Angus Phillips's tale of his first trip down Little Falls ["Paddlers Experience Big Thrills Running the Rapids of Little Falls," Sports, July 6] captured the emotions of every boater who first encounters this wonderful whitewater trip. Many are surprised to learn this nearby rapid, which varies from Class III to Class V (on a scale of I to VI), is not only within the Washington-Arlington boundaries but also is the site of the highest water velocity ever recorded in nature.

However, Mr. Phillips's report failed to mention the most impressive and memorable part of a trip down Little Falls -- the overwhelming volume of litter left behind by fishermen near the takeout. Fishing this spring and early summer was exceptionally good, and that drew more fishermen.

Further, because District officials were not prepared to issue fishing licenses on time this year, license requirements were waived, and the result was a casual disregard for both fishing regulations and the environment. Fishermen from Fletcher's Boathouse often row across to the more remote Virginia shoreline to drink and even defecate without making any effort to clean afterward.

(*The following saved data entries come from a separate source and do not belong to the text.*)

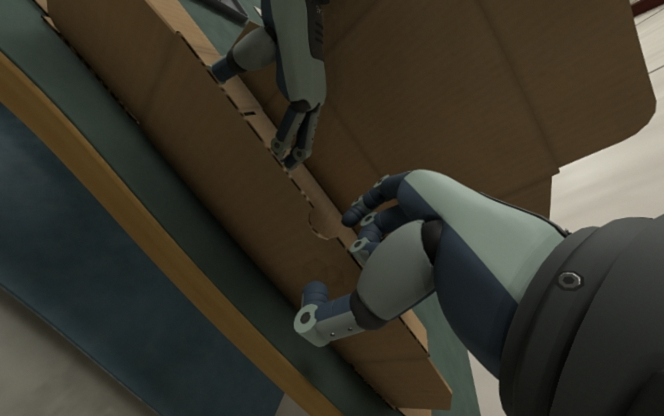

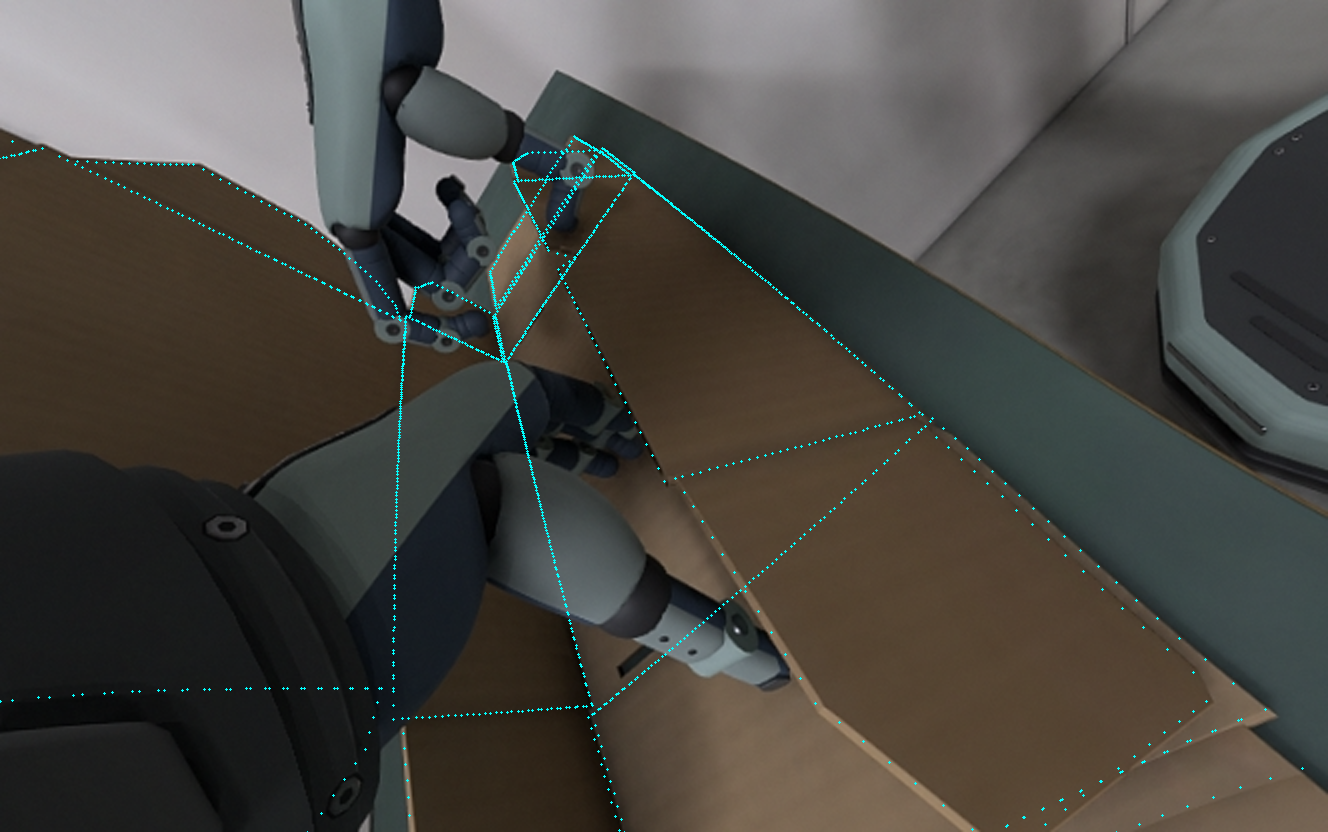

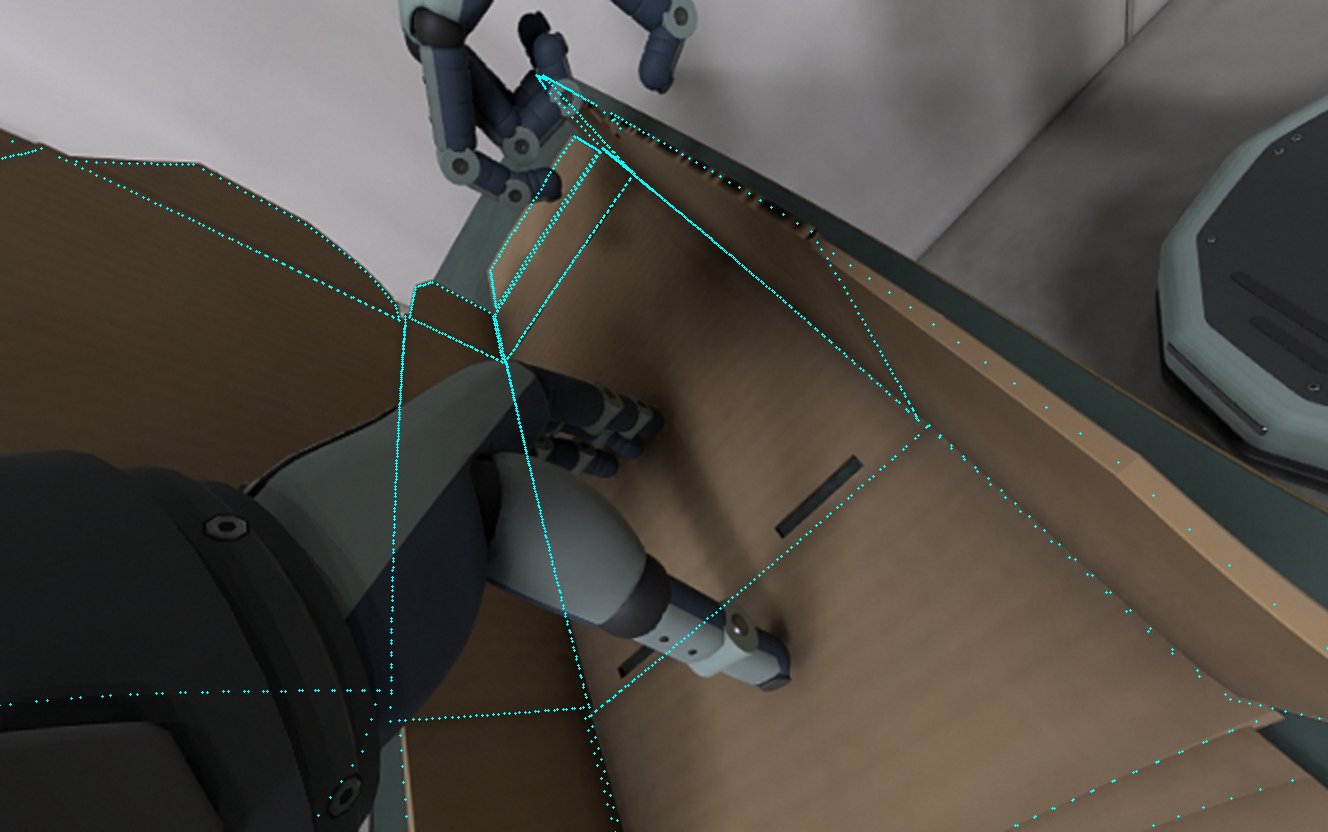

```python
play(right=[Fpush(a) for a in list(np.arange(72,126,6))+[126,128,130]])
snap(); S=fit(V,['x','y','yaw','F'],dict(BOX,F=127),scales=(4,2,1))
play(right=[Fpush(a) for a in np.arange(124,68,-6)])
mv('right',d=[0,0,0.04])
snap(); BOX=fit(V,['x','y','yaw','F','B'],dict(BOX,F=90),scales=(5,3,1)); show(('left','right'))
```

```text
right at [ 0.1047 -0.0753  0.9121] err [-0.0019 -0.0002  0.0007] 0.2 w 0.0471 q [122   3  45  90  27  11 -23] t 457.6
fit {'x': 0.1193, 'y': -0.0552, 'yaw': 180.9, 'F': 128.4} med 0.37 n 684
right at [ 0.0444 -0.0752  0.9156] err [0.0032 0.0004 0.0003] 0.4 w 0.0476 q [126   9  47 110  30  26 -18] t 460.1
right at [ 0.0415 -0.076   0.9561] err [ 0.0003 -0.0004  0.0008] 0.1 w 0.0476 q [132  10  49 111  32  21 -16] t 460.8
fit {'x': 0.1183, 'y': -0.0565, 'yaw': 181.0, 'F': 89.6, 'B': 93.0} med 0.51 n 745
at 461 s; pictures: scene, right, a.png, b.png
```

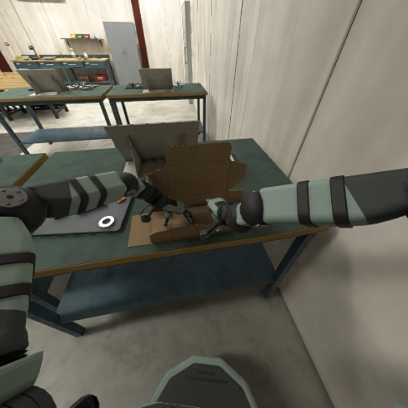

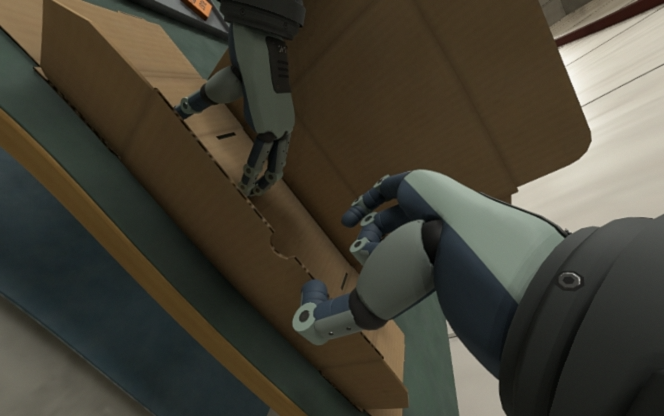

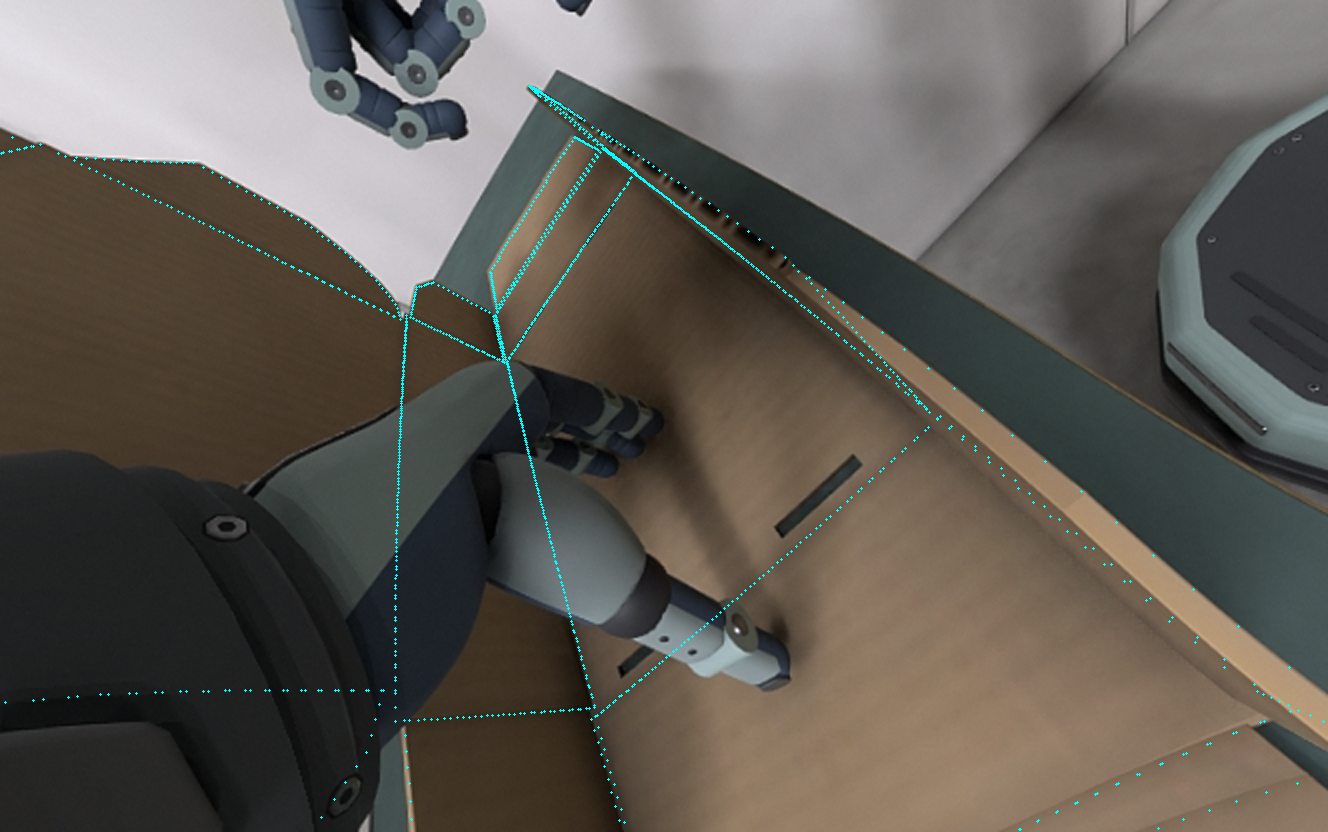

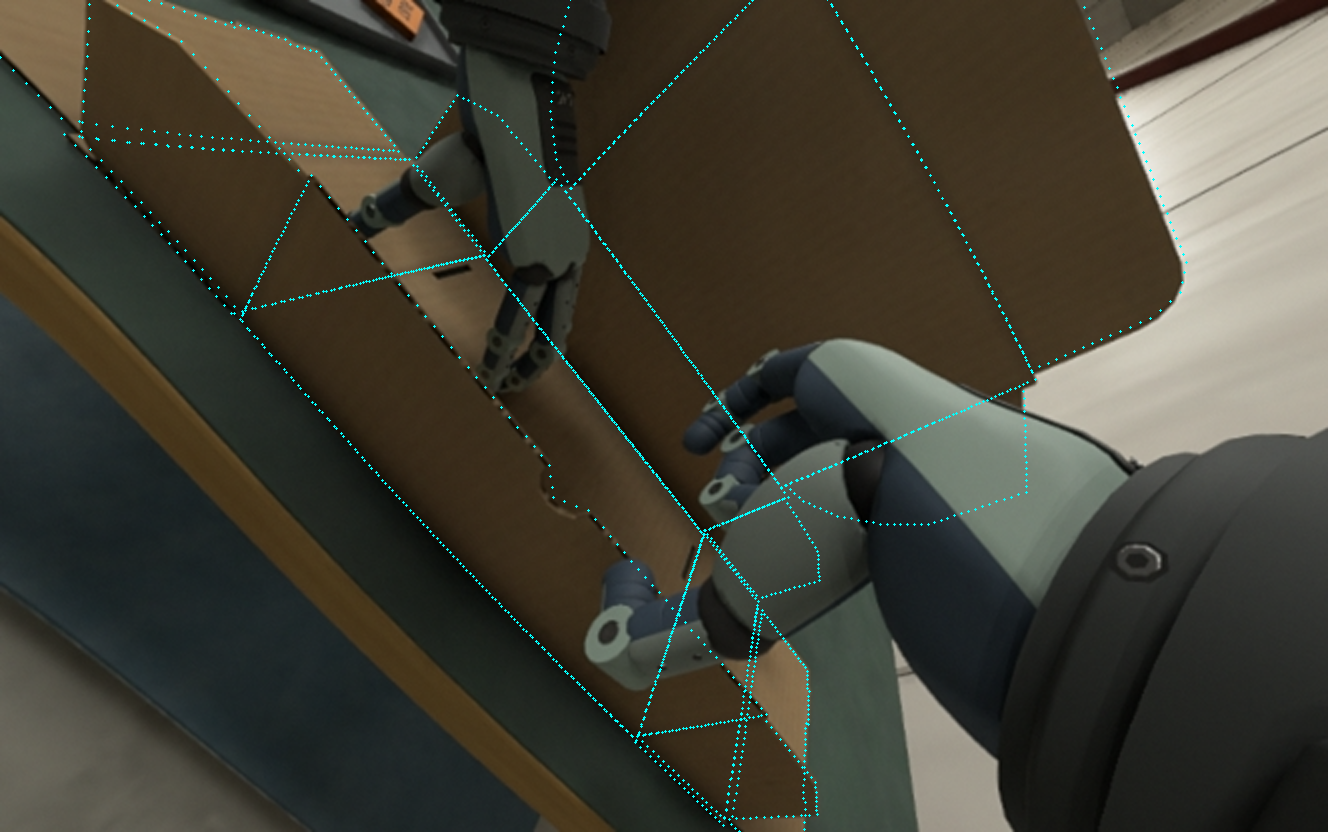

Those of us who enjoy and work to protect the river and riverbanks have asked the Park Service (which administers the C&O National Historic Park and George Washington National Parkway bordering most of the Potomac) to help volunteer efforts to bring the litter situation under control. While littering violations are difficult to prove, fishing and alcohol regulations are easy to enforce.

Perhaps D.C. Mayor Williams's efforts to improve the District's Parks and Recreation Office will reduce part of this problem next year, but more information (in many languages) and better enforcement are necessary now.